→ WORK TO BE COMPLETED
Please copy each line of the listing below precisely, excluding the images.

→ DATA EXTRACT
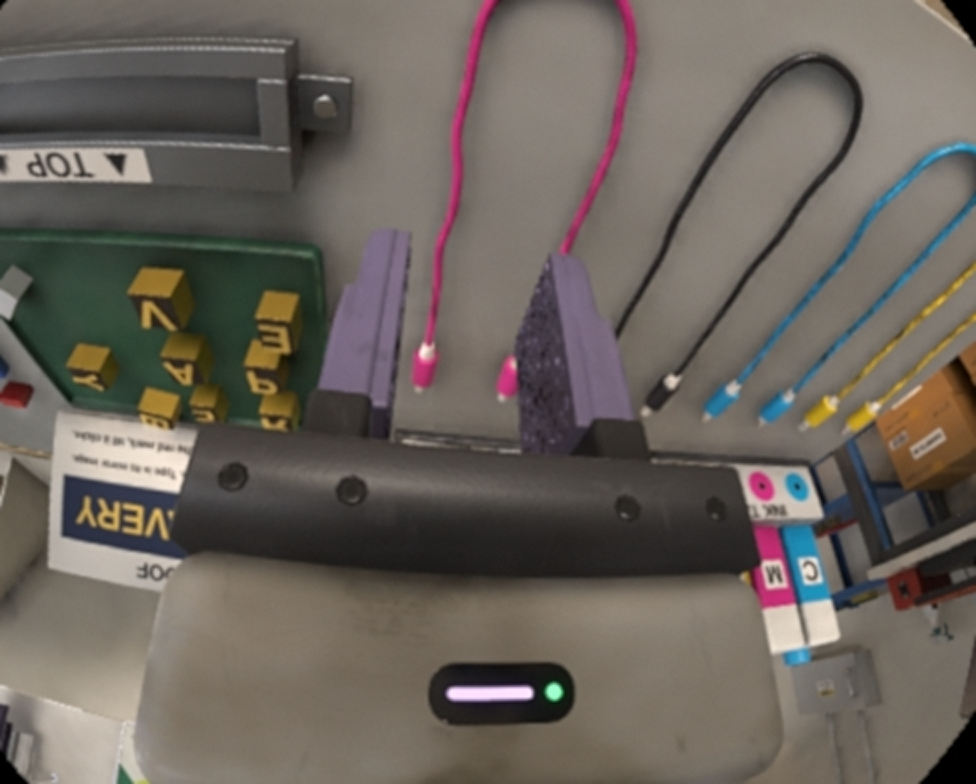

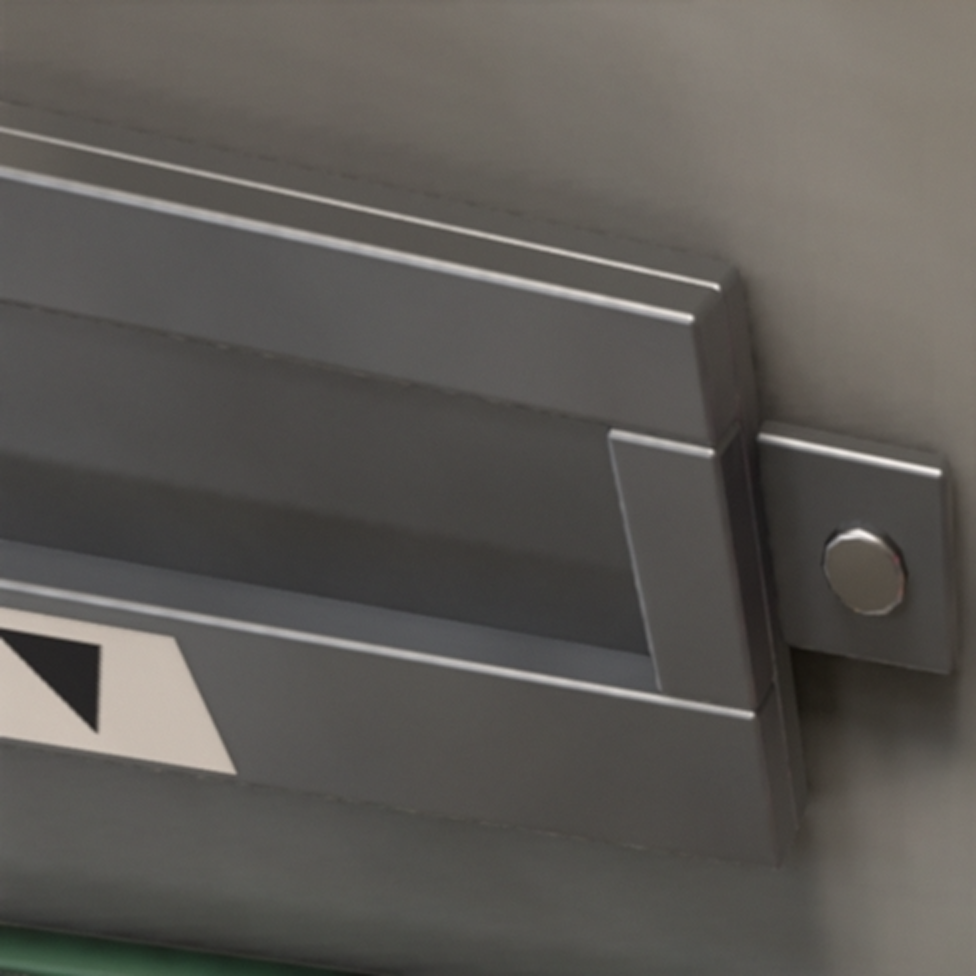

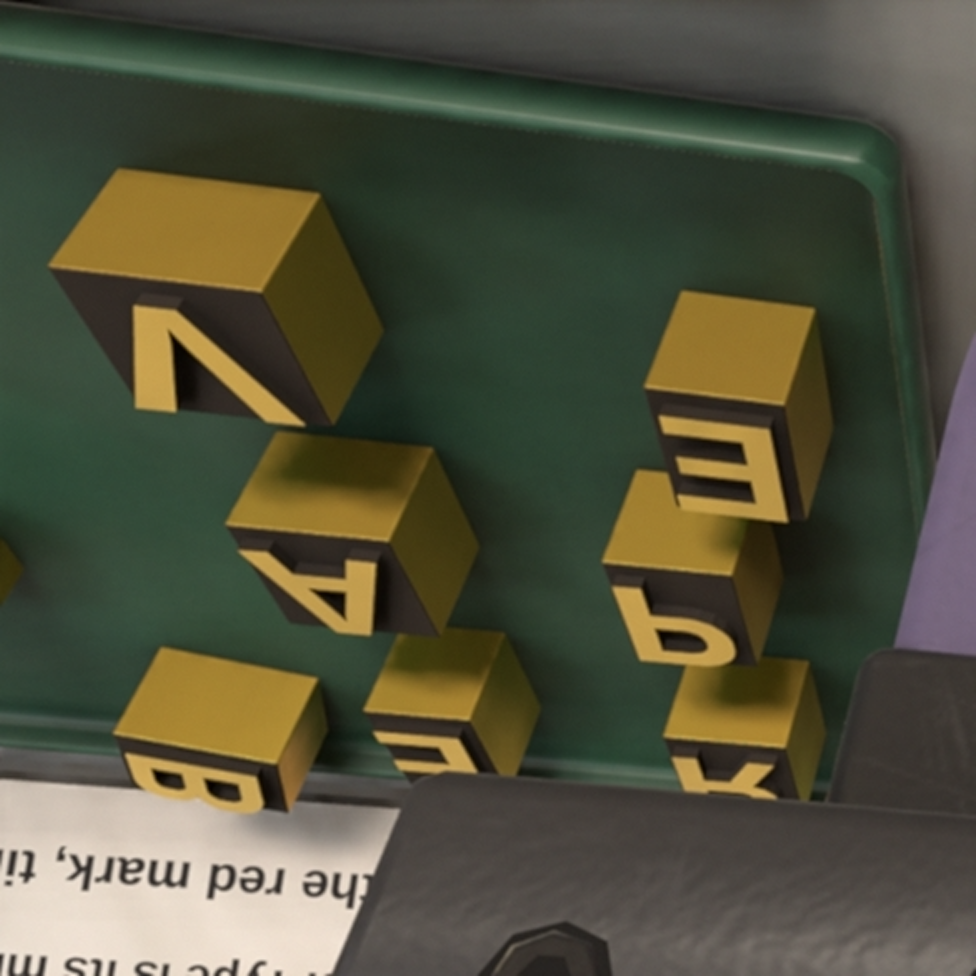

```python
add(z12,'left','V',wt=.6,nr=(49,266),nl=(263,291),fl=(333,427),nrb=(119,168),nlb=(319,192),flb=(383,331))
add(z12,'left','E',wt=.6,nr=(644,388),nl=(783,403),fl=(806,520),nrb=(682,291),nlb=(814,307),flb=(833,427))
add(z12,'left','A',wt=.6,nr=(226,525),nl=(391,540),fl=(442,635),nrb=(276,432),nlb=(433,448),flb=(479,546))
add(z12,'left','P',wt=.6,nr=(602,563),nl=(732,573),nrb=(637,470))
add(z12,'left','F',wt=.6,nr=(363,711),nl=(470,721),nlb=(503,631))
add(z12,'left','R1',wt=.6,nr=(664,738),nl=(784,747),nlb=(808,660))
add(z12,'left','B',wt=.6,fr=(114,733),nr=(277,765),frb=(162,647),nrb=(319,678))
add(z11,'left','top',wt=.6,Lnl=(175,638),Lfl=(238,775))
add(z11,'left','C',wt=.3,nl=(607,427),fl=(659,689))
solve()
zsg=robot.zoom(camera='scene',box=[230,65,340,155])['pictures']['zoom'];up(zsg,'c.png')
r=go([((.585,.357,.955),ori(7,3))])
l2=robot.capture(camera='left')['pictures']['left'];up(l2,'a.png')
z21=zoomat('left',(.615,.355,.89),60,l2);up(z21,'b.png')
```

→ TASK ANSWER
```python
add(z12,'left','V',wt=.6,nr=(49,266),nl=(263,291),fl=(333,427),nrb=(119,168),nlb=(319,192),flb=(383,331))
add(z12,'left','E',wt=.6,nr=(644,388),nl=(783,403),fl=(806,520),nrb=(682,291),nlb=(814,307),flb=(833,427))
add(z12,'left','A',wt=.6,nr=(226,525),nl=(391,540),fl=(442,635),nrb=(276,432),nlb=(433,448),flb=(479,546))
add(z12,'left','P',wt=.6,nr=(602,563),nl=(732,573),nrb=(637,470))
add(z12,'left','F',wt=.6,nr=(363,711),nl=(470,721),nlb=(503,631))
add(z12,'left','R1',wt=.6,nr=(664,738),nl=(784,747),nlb=(808,660))
add(z12,'left','B',wt=.6,fr=(114,733),nr=(277,765),frb=(162,647),nrb=(319,678))
add(z11,'left','top',wt=.6,Lnl=(175,638),Lfl=(238,775))
add(z11,'left','C',wt=.3,nl=(607,427),fl=(659,689))
solve()
zsg=robot.zoom(camera='scene',box=[230,65,340,155])['pictures']['zoom'];up(zsg,'c.png')
r=go([((.585,.357,.955),ori(7,3))])
l2=robot.capture(camera='left')['pictures']['left'];up(l2,'a.png')
z21=zoomat('left',(.615,.355,.89),60,l2);up(z21,'b.png')
```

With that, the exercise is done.